It's quite clear that it's time that LL has to revamp its business model entirely or move off-shore.

Dartagan Shepherd

"Though it's still strange the company hasn't specified this is the reason for its policy change."

Everything LL does, especially when it comes to their monetization bits and acquisitions are always:

1) Because people asked for it.

2) To provide a convenience or safety for their customers.

That isn't strange, it's the typical answer. This time to "protect us against fraud".

In reality it's government protecting people against companies who don't protect people "enough" from fraud.

There's still a long, long way to go with consumer protection which their TOS happily discards.

There are lots of merchants at this moment who can't cancel recurring billing on marketplace advertising and have no recourse.

This is but one step in the right direction when a company won't do it themselves.

Personally I think virtual currency is nothing but exploiting financial loopholes that the rest of the world has to abide by, especially when a company disclaims away every bit of liability.

The convenience of trading virtual currency without transaction fees among users is one thing, this is another that apparently isn't going to get done voluntarily by companies.

Barney Sims

It also makes sense that all the action is just Linden Lab bluff to show FinCEN that they did all they could and are free of responsibilty. "We asked third party echanges to stop, we changed the ToS, we posted it on blog so we are OK" they can say.
But deeply in heart LL believes that nobody will take them serious and people will still buy and sell LS, like they do with gambling which is officially forbidden but secretly accepted.
No material change in ToS, opposite to ToS but not legally binding posts on blog, Anshex and Podex still working supports this theory.

Iggy

The creaking wheels of the US Government groan with rust but manage to catch up with the online libertarian utopias, just as Julian Dibbell predicted, in Play Money.

The thought of a few Lindens in the slammer, however, would bring smiles to the faces of more than a few educators. Sadly, the ones who screwed us over are probably long gone.

Ezra

"But deeply in heart LL believes that nobody will take them serious and people will still buy and sell LS, like they do with gambling which is officially forbidden but secretly accepted."

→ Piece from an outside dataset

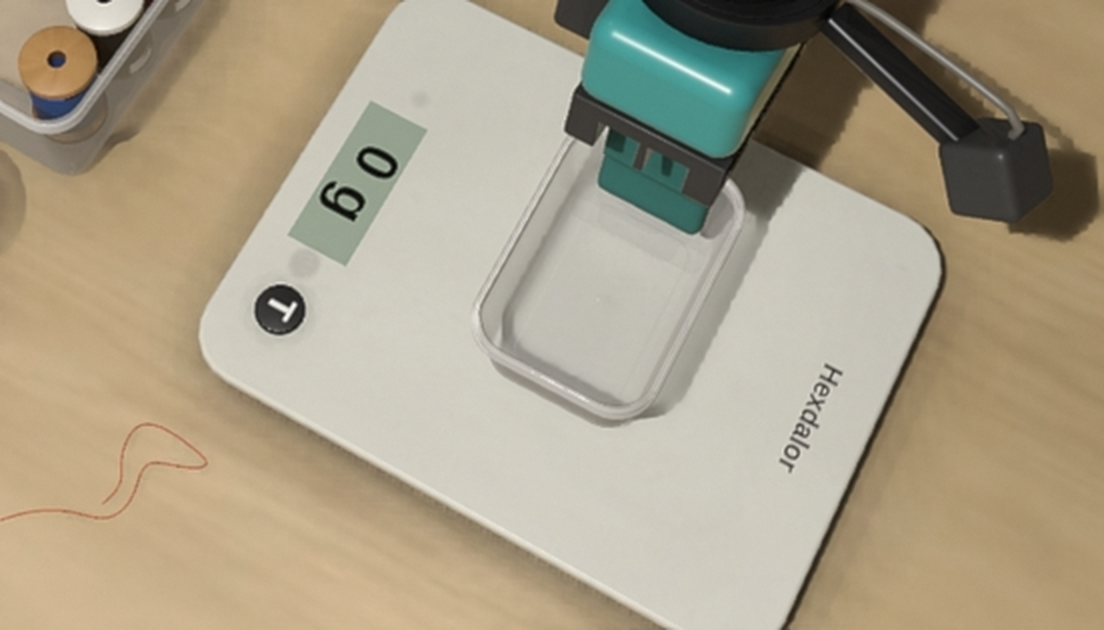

Let's assume instead Linden Lab is a infact a responsible company and understands the danger of operating a 10-20 million USD a month user-to-user transactions virtual economy and how much real world crime can easily be fueled by such a fluid resource.

To me, arguing over exact FinCEN guidelines and rules make sense, but arguing whether convertible substitute money should be regulated the exact same as real money doesn't. Most the dangers inherent with real money are inherent with L$ given its relative stability and how easy its been to convert to and from thousands at a time.

tabi

The smartest thing LL could do, is stop doing payouts altogether. There could still be an in-world currency. As for sellers in the marketplace, they could use Amazon. LL already has some items there for sale. Maybe they have already considered this idea.

ZZ Bottom

Amazon for usa residents only?
nice 1, lol!

ZZ Bottom

The best solution as a world wide user base company would be to allow only Usa residents to trade? Well as Usa usr bvase is less then 10 pct of Sl i believe all other commercial grids would love that step!

Ezra

"The smartest thing LL could do, is stop doing payouts altogether."

Why? It's worth noting FinCEN adherence is something even gas stations that issue and cash money orders are obligated to. Certainly a multi-million dollar company can figure it out.

Wolf Baginski

I've been looking over what other US companies I deal with are doing. Most is just bog-standard retail: no problems. What I have noticed is far less hassle over setting up an account and making payments.

I suppose that Linden Labs can blame some of this hassle on the virtual money element of their business, but it does not look good that it is so difficult to pay money in, and the process is so poorly explained.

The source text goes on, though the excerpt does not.